Me and my ex have been separated for 5 years. For the benefit of the children we agreed by ourselves to have joint care of our two children.

This means that every other week they stay at his house for a whole week. Then they are at my house for a whole week.

During my ex's 'week' I still see a lot of the children ie: collecting from school, giving them tea etc etc I even have them all day on the Saturday for him.
He only collects them at 6pm and puts them to bed by 7.30pm. So during his week they are only with him a hand full of hours.
The CSA tho calculate on overnight stays not on who is actually providing the most care.
As a result of this I get £26 a week for both children!!!!

Does anyone know if there is another way?
The CSA don't care who pays for there food, petrol for school run, new clothes etc but surely £26 is an insult to his own children???

Comments

  • AnxiousMum
    AnxiousMum Posts: 2,709 Forumite
    Part of the Furniture Combo Breaker
    If he is being allowed a portion because he has 50/50 custody - should he not be using that savings as a benefit towards his children?

    Have you tried asking your ex if he would be prepared to contribute towards their food/transportation costs while you are caring for them while it is his week? The alternative would be to tell him to get a paid babysitter for the kids after school to do what you do - but I'm sure you are doing this so that you can spend more time with your children and have them in what you believe is the best circumstances (as most mum's/dads would).

    I take it that you have the kids during these times as he is out working? I think that the fact that they get to spend tme with both of you is great - but would be better if you are on talking terms with him that you could bring this up to him and see what he says. The CSA cannot cover every situation - you're right they don't care who pays for what - as long as the children are provided for. Under their rules, the children are provided for by giving you child support, and ensuring that the dad has enough left over to provide the things needed during his time with them - just so happens that you are providing that as well.

    Hopefully he's easy to talk to and will take on board what you are saying.
  • missmontana
    missmontana Posts: 1,994 Forumite
    Part of the Furniture 1,000 Posts Combo Breaker
    edited 5 February 2010 at 11:48AM
    Its not exactly 50/50 custody then is it? why are you still doing all this if he is supposed to be taking care of them, surely you would be better if he just had them at the weekends or something?
    I understand you are trying to do the best for the children, but what about you?? As Mum suggests, why does he not provide after school care on his weeks?
    Be who you are, say what you feel, those who mind don't matter, those who matter don't mind.
    They say that talking to yourself is a sign of mental illness. So I talk to the cats instead.
  • I was the one that left the relationship so agreed to the arrangement to ease my own guilt! I'd much rather be the one collecting them from school even if it is his week.
    He moans abouth the amount he already has to pay. He likes the idea of being a hands on dad although i'd argue that hands on isn't necessarily a good dad - if I dont step in on his week, they wouldn't have seen a shower or flannel for 7 days!!!!
    I'd love to get full custody, but in the eyes of the court they would rather keep the routine that the children have!
  • shell_542
    shell_542 Posts: 1,333 Forumite
    Unfortunately, it works both ways. There are plenty of NRP's who have a child all day, pick up after breakfast and don't drop home until just before bed ... so has all the expenses associated with the child during the day but as that child goes back and sleeps in the PWC's house that night, the CSA don't class it as an overnight.
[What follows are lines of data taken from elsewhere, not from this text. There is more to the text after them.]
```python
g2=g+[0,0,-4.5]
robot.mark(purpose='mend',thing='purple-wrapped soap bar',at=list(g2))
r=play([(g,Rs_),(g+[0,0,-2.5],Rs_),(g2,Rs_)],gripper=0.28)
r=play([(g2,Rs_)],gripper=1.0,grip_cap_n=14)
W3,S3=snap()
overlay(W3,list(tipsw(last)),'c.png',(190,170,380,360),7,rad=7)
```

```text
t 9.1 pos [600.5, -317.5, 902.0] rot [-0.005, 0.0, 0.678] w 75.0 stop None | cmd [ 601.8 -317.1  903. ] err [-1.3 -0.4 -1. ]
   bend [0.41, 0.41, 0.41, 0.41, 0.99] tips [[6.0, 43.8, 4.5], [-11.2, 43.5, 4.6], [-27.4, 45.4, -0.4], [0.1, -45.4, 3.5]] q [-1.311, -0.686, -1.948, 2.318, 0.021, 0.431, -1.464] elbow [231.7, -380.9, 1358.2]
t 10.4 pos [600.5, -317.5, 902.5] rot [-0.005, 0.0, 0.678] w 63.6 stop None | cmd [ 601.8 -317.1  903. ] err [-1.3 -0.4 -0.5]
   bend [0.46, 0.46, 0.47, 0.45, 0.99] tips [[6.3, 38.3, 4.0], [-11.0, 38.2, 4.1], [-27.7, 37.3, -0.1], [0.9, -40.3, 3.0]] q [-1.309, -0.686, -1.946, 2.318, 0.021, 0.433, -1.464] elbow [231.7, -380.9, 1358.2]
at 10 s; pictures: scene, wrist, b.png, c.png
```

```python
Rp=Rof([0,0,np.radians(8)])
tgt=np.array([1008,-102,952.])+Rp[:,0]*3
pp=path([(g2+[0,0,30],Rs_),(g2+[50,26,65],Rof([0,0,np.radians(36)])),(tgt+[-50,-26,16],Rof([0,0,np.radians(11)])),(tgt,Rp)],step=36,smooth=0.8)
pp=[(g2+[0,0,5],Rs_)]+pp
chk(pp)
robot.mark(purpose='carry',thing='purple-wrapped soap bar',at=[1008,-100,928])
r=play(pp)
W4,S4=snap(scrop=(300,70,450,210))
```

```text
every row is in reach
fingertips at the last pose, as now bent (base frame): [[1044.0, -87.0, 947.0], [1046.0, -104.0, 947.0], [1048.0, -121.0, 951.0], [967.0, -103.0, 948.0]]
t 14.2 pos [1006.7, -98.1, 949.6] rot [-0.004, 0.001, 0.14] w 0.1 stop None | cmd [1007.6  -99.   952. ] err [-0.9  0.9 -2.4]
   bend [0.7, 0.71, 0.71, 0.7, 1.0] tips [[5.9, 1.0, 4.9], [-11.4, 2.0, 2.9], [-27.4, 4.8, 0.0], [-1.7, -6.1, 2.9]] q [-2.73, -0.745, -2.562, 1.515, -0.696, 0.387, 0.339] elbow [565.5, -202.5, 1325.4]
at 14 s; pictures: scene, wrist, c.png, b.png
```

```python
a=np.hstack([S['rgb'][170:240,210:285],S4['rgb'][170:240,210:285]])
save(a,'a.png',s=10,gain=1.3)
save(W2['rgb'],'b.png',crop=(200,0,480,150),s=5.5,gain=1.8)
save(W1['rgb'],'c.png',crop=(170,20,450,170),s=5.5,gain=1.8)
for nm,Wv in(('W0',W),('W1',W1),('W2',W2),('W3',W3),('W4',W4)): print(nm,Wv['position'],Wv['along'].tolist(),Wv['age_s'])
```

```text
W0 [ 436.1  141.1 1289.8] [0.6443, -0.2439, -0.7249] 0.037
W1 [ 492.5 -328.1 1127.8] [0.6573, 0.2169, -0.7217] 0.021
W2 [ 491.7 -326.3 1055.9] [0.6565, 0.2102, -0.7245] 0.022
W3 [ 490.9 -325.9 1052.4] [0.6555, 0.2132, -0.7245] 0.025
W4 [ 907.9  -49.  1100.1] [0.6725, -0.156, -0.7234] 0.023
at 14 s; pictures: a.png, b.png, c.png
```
    There's nothing you can do other than have the children stay overnight more often to raise the child support ... but then is that fair on the children if they are already settled into this routine and like spending the time at their dad's that they do?
    August GC 10th - 10th : £200 / £70.61
    NSD : 2/8
  • shell_542
    shell_542 Posts: 1,333 Forumite
    Do you claim the child benefit and tax credits yourself?
    August GC 10th - 10th : £200 / £70.61
    NSD : 2/8
  • AnxiousMum wrote: »
    If he is being allowed a portion because he has 50/50 custody - should he not be using that savings as a benefit towards his children?

    Have you tried asking your ex if he would be prepared to contribute towards their food/transportation costs while you are caring for them while it is his week? The alternative would be to tell him to get a paid babysitter for the kids after school to do what you do - but I'm sure you are doing this so that you can spend more time with your children and have them in what you believe is the best circumstances (as most mum's/dads would).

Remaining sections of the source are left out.